10:50 - Leo Laporte (Host)
No, so, setting the admittedly problematic energy use aside, I guess the thing that I'm most interested in is ai is making progress in very interesting leaps and bounds. Yes, is that right? Or no is it? Is it yet it's not. Look, I think it's a mistake to say we want agi, we want, uh, general intelligence. Uh, I don't think we we need or want that, and maybe we won't even be able to get that, but is?

11:21 - Larry Magid (Guest)
it it useful. Well, like you, I've been at this technology beat for, in my case, over 40 years, and I've seen a handful of major paradigm shifts, and this is definitely one of them. On par with the World Wide Web I guess I'd put the Mac as one of the paradigm shifts or the graphical interface this is huge. I mean, I've seen more progress in the last year in many ways than I've seen in the last 10 years. So I I would agree with you, I think, I think, I think you know not just this, but all of the ai products that we're seeing are are blowing me away. You know, it kind of makes it make covering tech interesting again.

11:57 - Leo Laporte (Host)
Frankly, uh, last year there was a story, uh, about deep mind. Google's uh, ai, the one that you know created a chess playing machine machine that could beat Garry Kasparov and a go-playing machine that could beat Lee Sudol. It found 2.2 million crystal structures in material science, which is 45 times larger than the number of different crystal kinds we've unearthed in the entire history of science. Now, that was the story in November. The story that came out this week is yeah, but most of those crystals no big deal, like ho-hum, and I guess in a way that's kind of the whole story of AI. In general, it comes up with this amazing stuff, but maybe it's not going to change the world.
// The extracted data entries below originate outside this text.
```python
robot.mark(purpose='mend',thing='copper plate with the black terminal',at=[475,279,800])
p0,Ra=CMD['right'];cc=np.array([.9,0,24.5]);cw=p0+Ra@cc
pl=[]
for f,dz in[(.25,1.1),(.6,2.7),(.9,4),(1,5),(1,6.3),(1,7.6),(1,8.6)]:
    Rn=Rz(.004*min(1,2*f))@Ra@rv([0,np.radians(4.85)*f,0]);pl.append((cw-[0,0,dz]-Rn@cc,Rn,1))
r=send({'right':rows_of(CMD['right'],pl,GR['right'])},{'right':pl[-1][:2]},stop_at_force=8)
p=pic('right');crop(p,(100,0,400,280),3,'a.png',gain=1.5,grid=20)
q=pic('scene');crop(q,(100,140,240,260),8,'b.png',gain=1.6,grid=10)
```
12:51 - Denise Howell (Guest)
I don't know now, I think it is I, I think it's going to get integrated into so much of what we do that you know the, the, whether it's music and art, or you know discoveries, like you were saying, crystals, or medications or compounds, crystals that could become medications right, I mean it's connecting the dots in ways that are faster and more comprehensive than we're able to do on our own.

13:20 - Owen Thomas (Guest)
And I'd argue the ho-hum is actually what AI is really good at.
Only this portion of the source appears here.